Stents made with methyl (from left), ethyl, isopropyl, and tert-butyl silyl ether cross-linkers look the same initially (T= 0), but after three days under acidic conditions (T = 3 days), only the methyl version degrades significantly.
Credit: J. Am. Chem. Soc.
Stents made with methyl (from left), ethyl, isopropyl, and tert-butyl silyl ether cross-linkers look the same initially (T= 0), but after three days under acidic conditions (T = 3 days), only the methyl version degrades significantly.

A scientific team based in North Carolina has used tunable silyl ether protecting groups to create a new class of bioabsorbable polymeric materials. These materials can be precisely programmed to degrade by hydrolysis in hours, days, weeks, or months under the acidic conditions found in target tissues, depending on the bulk of alkyl substituents on the silyl ether. This development lays the foundation for a new generation of biodegradable materials that can be shaped into drug-eluting particles, sutures, and coronary stents for medical applications.

Silyl ethers are among the most popular protecting groups in organic synthesis because the rate of de­pro­tec­tion can be modulated by varying the size of the alkyl substituents on silicon. For example, a simple switch from methyl to tert-butyl groups alters the rate of hydrolytic deprotection by orders of magnitude. Matthew C. Parrott, Joseph M. DeSimone, and coworkers at the University of North Carolina, Chapel Hill, and North Carolina State University applied this chemistry to design easy-to-make materials that are nontoxic and controllably degrade under the acidic conditions in tumor tissue, inflammatory tissue, and diseased cells (J. Am. Chem. Soc., DOI: 10.1021/ja108568g).

The researchers used variously substituted silyl ethers as cross-linkers—in which the silyl group links two acrylate groups—to make different-shaped particles by a process developed earlier in De­Si­mone’s labs. When internalized in cells, the particles containing methyl-substituted silyl ether linkers degraded in a few hours; those containing the ethyl version showed minimal changes, and those with the isopropyl and tert-butyl versions remained unaltered during the same period. The researchers also made sutures and stents that showed similar patterns of degradation.
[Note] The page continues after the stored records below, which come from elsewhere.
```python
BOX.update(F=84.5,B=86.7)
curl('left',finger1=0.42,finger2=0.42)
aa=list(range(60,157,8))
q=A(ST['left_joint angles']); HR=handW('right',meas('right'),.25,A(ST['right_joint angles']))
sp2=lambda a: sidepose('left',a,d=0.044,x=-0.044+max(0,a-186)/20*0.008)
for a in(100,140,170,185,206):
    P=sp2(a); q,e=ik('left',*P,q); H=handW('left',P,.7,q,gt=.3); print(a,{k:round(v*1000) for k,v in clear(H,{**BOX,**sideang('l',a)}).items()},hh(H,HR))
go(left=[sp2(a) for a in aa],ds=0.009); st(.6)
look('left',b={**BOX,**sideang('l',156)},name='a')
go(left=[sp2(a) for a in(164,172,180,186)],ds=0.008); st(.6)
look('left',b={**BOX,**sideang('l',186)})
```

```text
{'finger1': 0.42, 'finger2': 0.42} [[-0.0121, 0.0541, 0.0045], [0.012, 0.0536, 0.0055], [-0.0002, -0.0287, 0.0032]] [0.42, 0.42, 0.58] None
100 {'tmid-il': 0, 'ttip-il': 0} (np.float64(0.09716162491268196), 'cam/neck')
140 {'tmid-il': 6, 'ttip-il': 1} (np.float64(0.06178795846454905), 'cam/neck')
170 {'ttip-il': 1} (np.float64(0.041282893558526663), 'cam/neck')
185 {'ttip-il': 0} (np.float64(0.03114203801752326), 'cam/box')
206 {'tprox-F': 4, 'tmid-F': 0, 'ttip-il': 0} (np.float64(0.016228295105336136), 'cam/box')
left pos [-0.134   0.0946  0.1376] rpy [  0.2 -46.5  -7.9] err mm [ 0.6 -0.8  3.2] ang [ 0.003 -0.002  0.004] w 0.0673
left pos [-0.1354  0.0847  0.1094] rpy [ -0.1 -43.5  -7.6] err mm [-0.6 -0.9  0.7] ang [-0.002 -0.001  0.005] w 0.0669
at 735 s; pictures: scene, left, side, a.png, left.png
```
A key attribute of the new materials is their ability to resist enzymatic degradation, notes chemical engineer Mark E. Davis of California Institute of Technology. For example, in addition to acid hydrolysis, natural esterases break down polymeric biomaterials that contain ester bonds, like those in the silyl ether-based materials. This can be a problem in vivo, Davis says, because the esterases cause unwanted variations in the biomaterials’ degradation rate. Hydrolysis rates can be controlled by knowing the pH in cells or tissues, he explains, but esterase activity varies from test animals to people and individually from person to person.

“DeSimone’s group has come up with a clever idea in using the silyl ethers, which should shut down enzyme degradation to give highly controlled acid hydrolysis degradation rates, because there are no known esterases that degrade the silicon-based polymers,” Davis says.

The silyl ether technology has been licensed to Liquidia Technologies, a company spun off from DeSimone’s labs a few years ago. DeSimone says Liquidia is expected to use the new bioabsorbable materials to fabricate “Trojan horse” particles to deliver chemotherapy agents and vaccines, as well as drug-eluting coronary stents.